Unfortunately, universal birth control proposals seem intertwined with this idea. That by distributing free or low cost birth control, we are somehow encouraging people to not have children, to not grow their communities. That we are reverting to the bad old days of forced sterilization or welfare benefits tied to fertility.

I don't know how we would do it, but we would have to separate these ideas in the social consciousness. If this proposal were to work, we would need to build safe guards into the program to prevent these abuses.

There is a strong religious lobby that prevents any proposals to beef up planned parenthood or subsidize birth control in the U.S. I feel that those of us who oppose that lobby should speak up.

And if you disagree with my theories, please feel free to say so. Obviously, it's not a popular idea or it would have happened already.

Bravo to Margaret Sanger - but we have a long way to go.

6 comments:

Anonymous said...

Yes! And how about those who protest abortion outside planned parenthood clinics, trying to prevent patients from entering? Do they have alternate facilities that provide free birth control? Healthcare for low income women? Sex education? HIV prevention?

Anonymous said...

Yes indeed. Amen to all you say.

Aerin said...

NN - I am still floored by praying in front of planned parenthood.
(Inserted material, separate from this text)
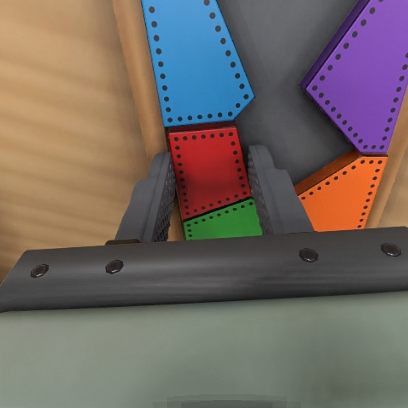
Some of those protestors seem so concerned about birth control before the child is born - but no assistance is given to the mother/family afterwards.
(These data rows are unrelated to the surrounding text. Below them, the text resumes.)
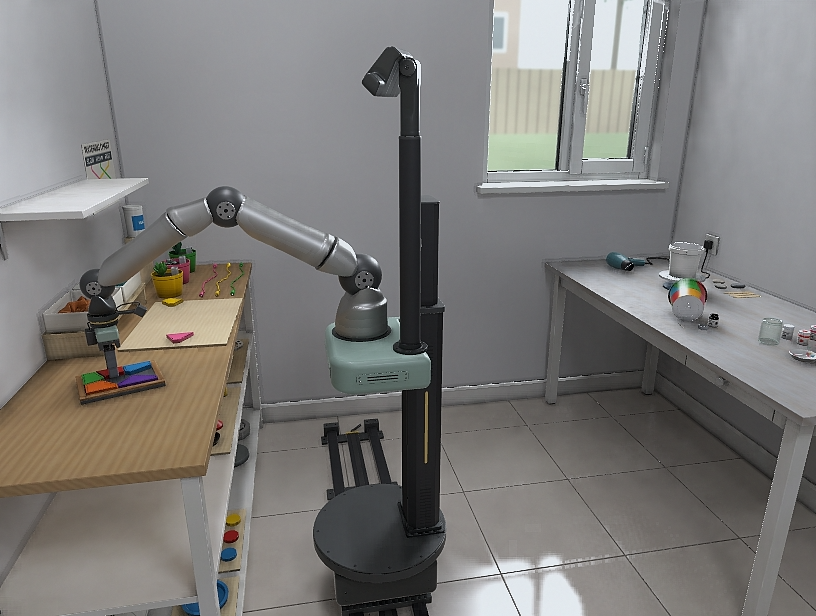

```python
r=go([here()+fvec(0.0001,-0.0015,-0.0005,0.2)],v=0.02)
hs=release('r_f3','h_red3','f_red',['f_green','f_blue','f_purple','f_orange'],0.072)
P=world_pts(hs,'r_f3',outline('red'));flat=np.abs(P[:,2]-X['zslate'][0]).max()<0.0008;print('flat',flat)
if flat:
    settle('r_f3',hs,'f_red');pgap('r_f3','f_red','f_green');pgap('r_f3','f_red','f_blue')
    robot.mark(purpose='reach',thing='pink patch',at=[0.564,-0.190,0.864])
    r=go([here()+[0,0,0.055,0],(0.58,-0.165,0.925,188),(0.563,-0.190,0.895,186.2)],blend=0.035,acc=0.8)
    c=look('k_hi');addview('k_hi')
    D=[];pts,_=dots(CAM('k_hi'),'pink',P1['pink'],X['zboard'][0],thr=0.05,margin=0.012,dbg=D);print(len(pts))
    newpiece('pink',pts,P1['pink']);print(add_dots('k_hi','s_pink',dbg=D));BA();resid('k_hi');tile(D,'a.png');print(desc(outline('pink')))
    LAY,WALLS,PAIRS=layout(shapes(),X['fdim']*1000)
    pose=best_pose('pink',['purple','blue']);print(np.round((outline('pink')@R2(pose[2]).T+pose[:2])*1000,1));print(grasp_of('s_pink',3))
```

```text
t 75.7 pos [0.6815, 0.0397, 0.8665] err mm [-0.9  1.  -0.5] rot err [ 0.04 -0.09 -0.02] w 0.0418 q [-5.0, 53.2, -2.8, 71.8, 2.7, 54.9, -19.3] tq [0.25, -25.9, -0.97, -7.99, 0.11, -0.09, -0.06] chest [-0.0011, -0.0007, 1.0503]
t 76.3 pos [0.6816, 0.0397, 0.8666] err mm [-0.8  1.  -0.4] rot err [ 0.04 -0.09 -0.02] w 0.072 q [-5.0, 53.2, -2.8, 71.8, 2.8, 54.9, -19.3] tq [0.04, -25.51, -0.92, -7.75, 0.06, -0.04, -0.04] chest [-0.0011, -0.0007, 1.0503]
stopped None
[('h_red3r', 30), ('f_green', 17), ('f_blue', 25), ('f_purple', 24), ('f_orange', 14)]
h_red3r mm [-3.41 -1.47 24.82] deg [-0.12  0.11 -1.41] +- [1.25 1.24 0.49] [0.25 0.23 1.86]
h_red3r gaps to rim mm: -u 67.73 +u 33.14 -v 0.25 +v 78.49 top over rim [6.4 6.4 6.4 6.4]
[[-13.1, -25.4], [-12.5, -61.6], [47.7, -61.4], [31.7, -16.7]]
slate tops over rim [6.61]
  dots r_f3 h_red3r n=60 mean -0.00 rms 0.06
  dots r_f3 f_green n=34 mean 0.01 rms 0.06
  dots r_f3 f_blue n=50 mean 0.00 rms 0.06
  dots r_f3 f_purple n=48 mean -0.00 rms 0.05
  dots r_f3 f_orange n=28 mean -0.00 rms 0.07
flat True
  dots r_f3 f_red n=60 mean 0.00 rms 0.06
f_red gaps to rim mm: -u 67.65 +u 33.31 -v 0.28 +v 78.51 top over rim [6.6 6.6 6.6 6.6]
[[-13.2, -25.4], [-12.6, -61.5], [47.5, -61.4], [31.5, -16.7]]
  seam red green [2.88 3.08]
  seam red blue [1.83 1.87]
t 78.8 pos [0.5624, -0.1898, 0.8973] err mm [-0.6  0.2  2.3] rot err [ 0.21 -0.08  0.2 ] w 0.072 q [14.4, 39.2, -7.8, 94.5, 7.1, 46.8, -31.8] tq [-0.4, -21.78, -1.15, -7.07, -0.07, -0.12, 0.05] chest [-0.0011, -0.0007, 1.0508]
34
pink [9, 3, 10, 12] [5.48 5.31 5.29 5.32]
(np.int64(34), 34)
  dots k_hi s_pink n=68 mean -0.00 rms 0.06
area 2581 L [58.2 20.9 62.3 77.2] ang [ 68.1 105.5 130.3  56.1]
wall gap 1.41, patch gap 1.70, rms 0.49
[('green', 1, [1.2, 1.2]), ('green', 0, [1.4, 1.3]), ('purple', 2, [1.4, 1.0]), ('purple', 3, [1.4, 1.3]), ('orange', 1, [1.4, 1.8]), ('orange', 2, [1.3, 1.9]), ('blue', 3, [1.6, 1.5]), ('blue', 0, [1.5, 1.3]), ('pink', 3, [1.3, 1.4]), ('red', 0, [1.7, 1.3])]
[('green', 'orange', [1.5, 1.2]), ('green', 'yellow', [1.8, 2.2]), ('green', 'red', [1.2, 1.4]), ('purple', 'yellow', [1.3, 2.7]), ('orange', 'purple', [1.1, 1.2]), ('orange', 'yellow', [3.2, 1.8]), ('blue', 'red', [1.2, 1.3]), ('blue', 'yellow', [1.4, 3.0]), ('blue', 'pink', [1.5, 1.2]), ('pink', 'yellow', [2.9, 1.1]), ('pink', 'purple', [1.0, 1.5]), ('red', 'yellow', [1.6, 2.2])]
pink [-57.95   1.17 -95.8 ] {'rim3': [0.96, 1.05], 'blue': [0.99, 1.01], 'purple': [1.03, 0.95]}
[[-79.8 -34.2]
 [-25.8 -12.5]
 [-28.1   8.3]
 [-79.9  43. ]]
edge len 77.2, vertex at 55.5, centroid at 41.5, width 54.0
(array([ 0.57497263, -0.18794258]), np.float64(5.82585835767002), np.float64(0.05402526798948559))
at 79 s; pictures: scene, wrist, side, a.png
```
WC - Thanks - this is an issue I feel passionately about. Not sure why. Maybe it's because I'm the oldest of 6 kids - not that my mom didn't have access to birth control - just that I'm very familiar with child bearing and pregnancy.
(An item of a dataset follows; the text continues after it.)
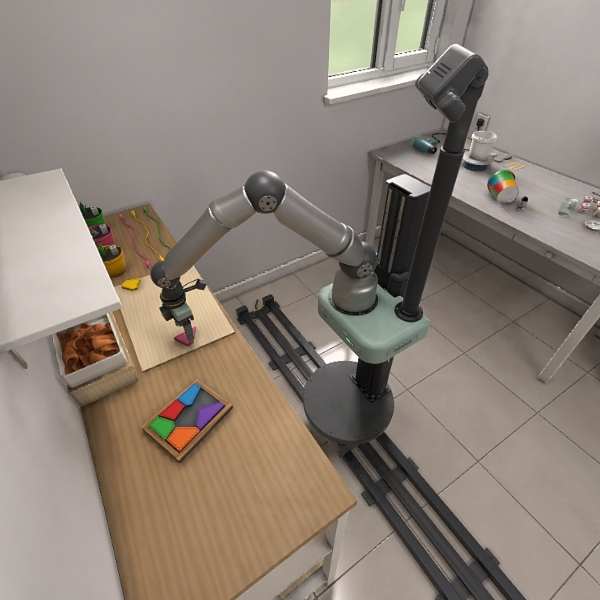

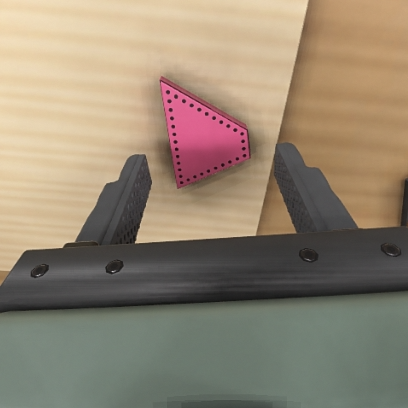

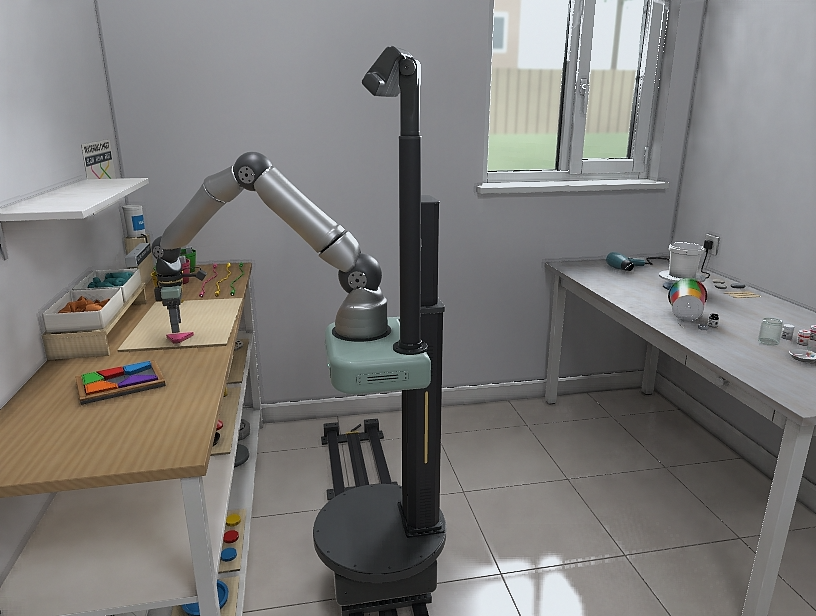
I just feel it's important that those of us who are probably in the majority speak up about this topic. The minority has had the floor for too long.

Freckle Face Girl said...

This is a great post! I completely support birth control measures. Instead of stamping out abortion, why not focus on preventing unwanted pregnancies? People should still use condoms to prevent STDs, but birth control has many advantages that are not widely known. For instance, the pill actually helps preserve a woman’s eggs and prolongs fertility. I wish I would have known that in my 20s. It also minimizes the monthly issues and some can improve complexion.

Obviously, I got off on a tangent. I have been talking to my little sister (19 years old) & my mom about reasons she should be on birth control despite being a virgin. My sister actually thought that Planned Parenthood was the only place to get birth control. Sometimes naïve Mormons make me roll my eyes. I told her to go to her doctor.

jana said...

Amen to this post! Though I would be hesitant to start dispensing condoms in high schools, it would be nice if birth control was freely available to all who wanted it. So much pain could be prevented!

FWIW, my university campus gives out free condoms and lubricant at the health center (they don't even ask for ID so I suppose anyone could drop by and pick them up)--they are in bins on the front counter. I think it's an important service to have available to anyone who wants/needs it.

Gluby said...

As one person cleverly put it, religious conservatives belief the right to life begins at conception and ends at birth. When talking about fetuses, it's all about preciousness and love; when talking about post-birth human life, it's all about sin, control, victim-blaming and silent suffering.

As an interesting point, a while ago I was doing some quick refresher research on eugenics and social Darwinism, positions highly associated with conservative, orthodox, privileged Western society. I ran across several articles being put out by the religious right's propaganda machines trying to, with one fell swoop, tar abortion and the theory of biological evolution with the smear of social Darwinism and eugenics. You know how the provision of abortion services are a massive conspiracy to kill genetically-undesirable babies.

Unbelievable. It is just tragic how much unnecessary suffering is constantly brought about by forcing people to have children based on bad science, anti-rationalism and the desire to keep people in old forms of social control.